Abro la tapa y los jugos gástricos se disparan. Tengo una cierta sensación de culpabilidad, pero la venzo fácilmente y, sin pensarlo más, inclino el bote sobre mi boca y noto como se derrama en mi lengua el preciado y denso líquido lechoso.
Como si de ciencia ficción se tratara, me transporto a otra estancia conocida para mí. Allí está el armario blanco con puertas azul claro en cuyo interior está el genuino bote con las dos aberturas, una a cada extremo y del que sorbía, furtivamente, la leche condensada.
Veo, transmitiendo desde mis recuerdos, a mi abuela con su su moño canoso, que tantas veces peine y enrollé en su nuca.
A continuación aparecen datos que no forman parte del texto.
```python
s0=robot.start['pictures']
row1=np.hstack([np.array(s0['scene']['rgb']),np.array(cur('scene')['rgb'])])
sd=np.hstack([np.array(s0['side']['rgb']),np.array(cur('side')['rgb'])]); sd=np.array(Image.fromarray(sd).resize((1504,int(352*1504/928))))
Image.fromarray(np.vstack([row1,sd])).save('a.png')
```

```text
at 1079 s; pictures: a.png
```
A mi abuelo, sentado, con el parche en el ojo, la boina y su pierna rígida sobresaliendo de las faldetas.
Encima de la mesa su rudimentario cuaderno, hecho de hojas de calendario de años pasados y con tapas de skai cosido con cordón fino conformando una especie de diario, en él escribía desde fechas importantes chascarrillos, y reflexiones políticas y sociales.
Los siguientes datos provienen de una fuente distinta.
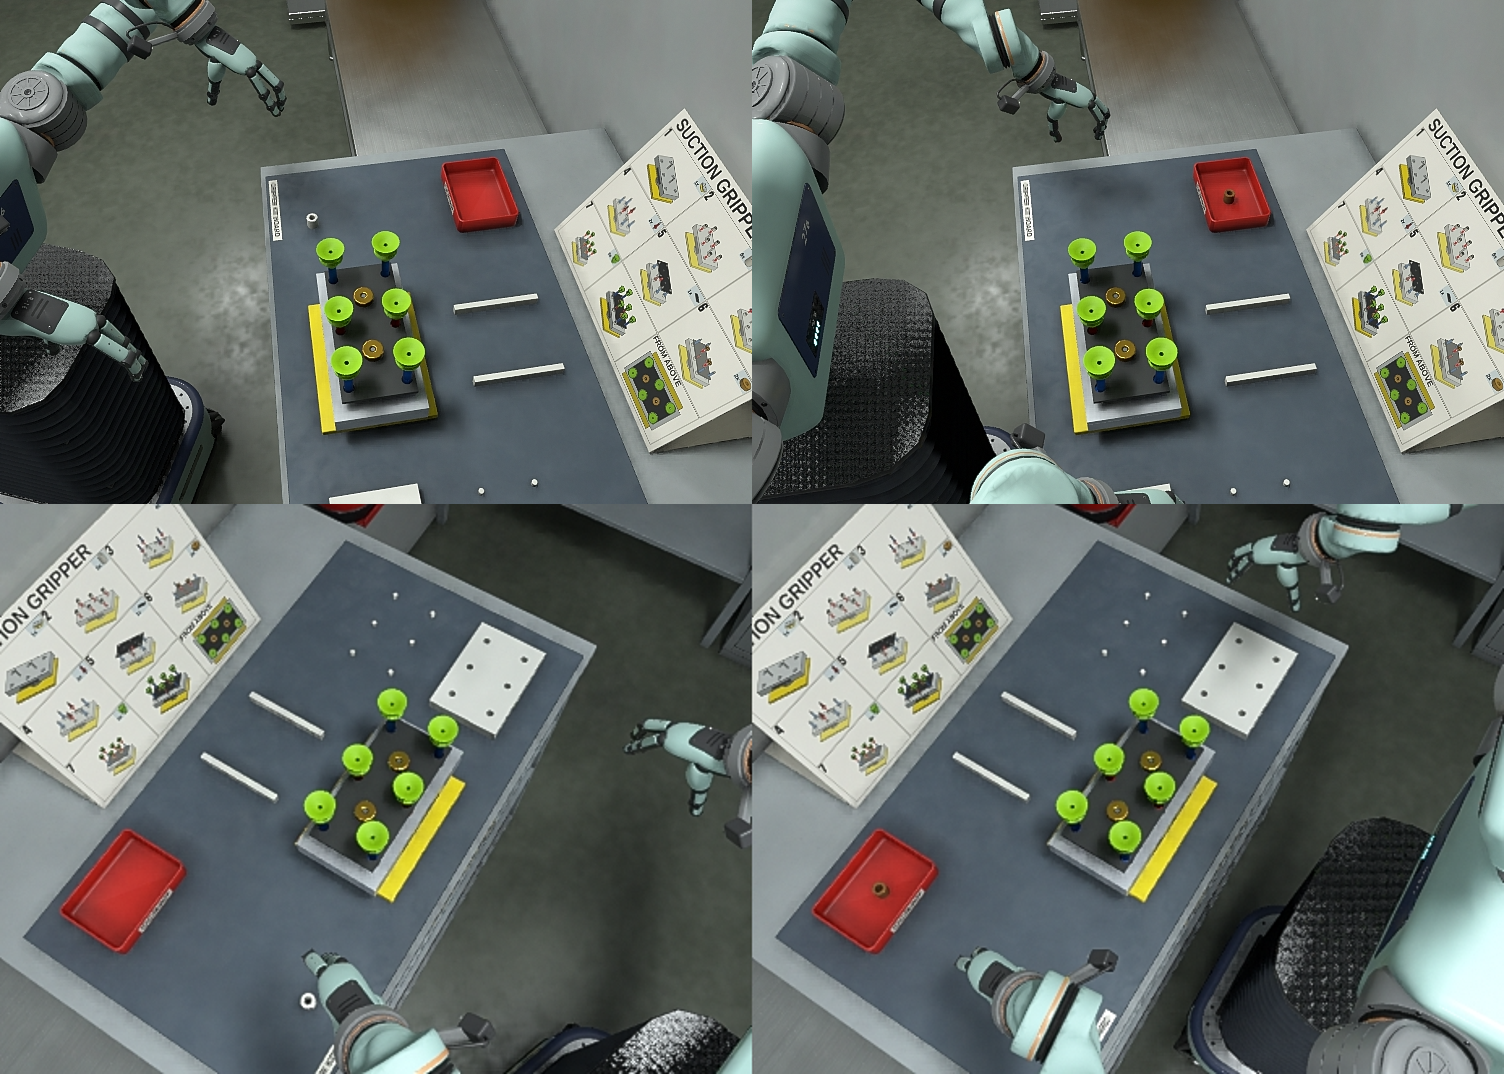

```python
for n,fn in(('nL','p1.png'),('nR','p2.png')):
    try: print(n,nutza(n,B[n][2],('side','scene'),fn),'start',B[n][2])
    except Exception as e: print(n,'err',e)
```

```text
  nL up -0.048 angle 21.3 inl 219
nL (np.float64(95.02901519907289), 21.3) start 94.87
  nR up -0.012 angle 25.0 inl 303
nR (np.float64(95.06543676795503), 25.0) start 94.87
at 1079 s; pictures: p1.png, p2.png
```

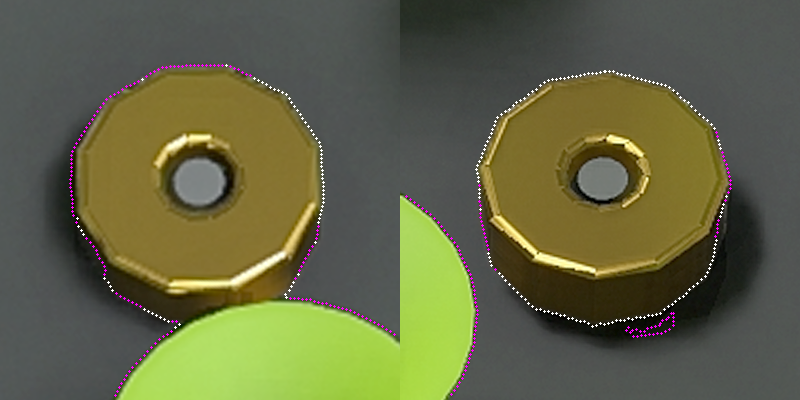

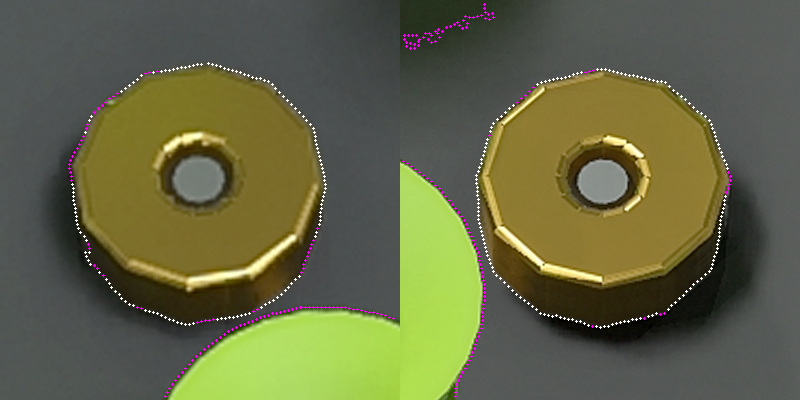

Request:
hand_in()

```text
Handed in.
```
Mientras sigo aún saboreando ese dulzor característico pienso que nada como los sentidos para viajar a cualquier sitio en el que experimentamos felicidad.
Como soy mayor recuerdo que en algunas excursiones algún compañero, no mas rico que los demás llevaba un tubo de leche condensada y no daba a nadie. Solían ser hijos únicos.